For not only is *Trials HD* tense, brutal and gratifying, it’s also king of the *just-one-more-go*.
It has a simple premise – ride your scrambling motorbike over a series of obstacles and reach for the gold medal time. Viewed on a 2D plane with 3D elements, your only controls are accelerate, decelerate, and shift your body weight forward and back. There’s physics at the heart of all movement, so a hard push with see your rider throw themselves forward into a steep spin, but most of the game will require micro adjustments to just try and hit the ground at the perfect angle. This is a game that needs memory, both visual and muscle. The only way to tame each course is with repeat play, slowing building a dance of intricate moves that will shave off the vital seconds needed for gaining a medal/beating your friends (whichever is more important to you).
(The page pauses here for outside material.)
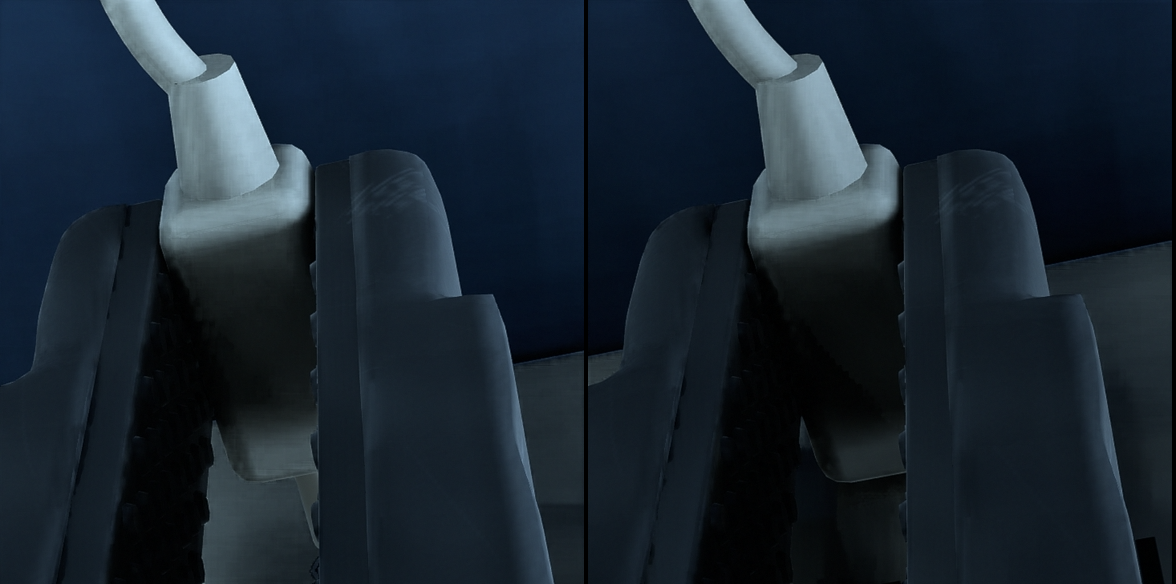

The sets of tracks increase in difficulty until there’s very little that stops you throwing the controller through the nearest window in total frustration.
Maybe that’s the Back button’s job after all. The only thing more compelling than smashing that the pad into a million pieces after *just* clipping the wrong part of the ramp on landing is to reach over and hit Restart. Without any pause or groan, the track resets and offers a new shot a glory. All the while, your Friendslist leaderboards sit there, taunting from afar, showing the fundamental importance of mere milliseconds. Any of the leading runs can be downloaded for CSI-style analysis, helpful visual key indications showing you each squeeze, each tilt towards victory. It all gets shoved into short-term memory to be exploited on the track.
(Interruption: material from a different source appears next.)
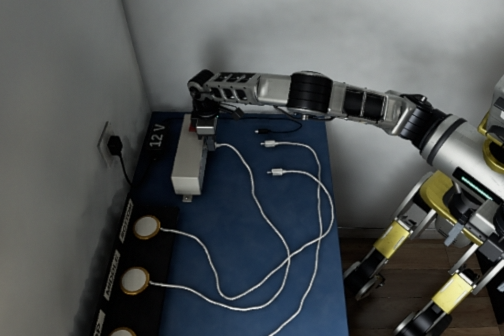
I have no idea how many hours I’ve put into this game. It got to the point that I’d be outside and my wife would catch me eyeing up boxes and pipes, trying to figure out what the perfect racing line would be. The telltale growl of a scrambler engine would approach and I’d stop dead to watch it roll by, fingers twitching in motivational support. I’d have long, drawn-out conversations with friends thousands of miles away who were desperately trying to chip away my times. I’d feel utter indignation as Steve’s girlfriend picked up the pad one day and wiped the floor with both of us. For a time there, *Trials* was everything and everything was *Trials*. It’s a testament to the game’s blissful purity, when just three simple commands can become the most compelling game you’ve ever played.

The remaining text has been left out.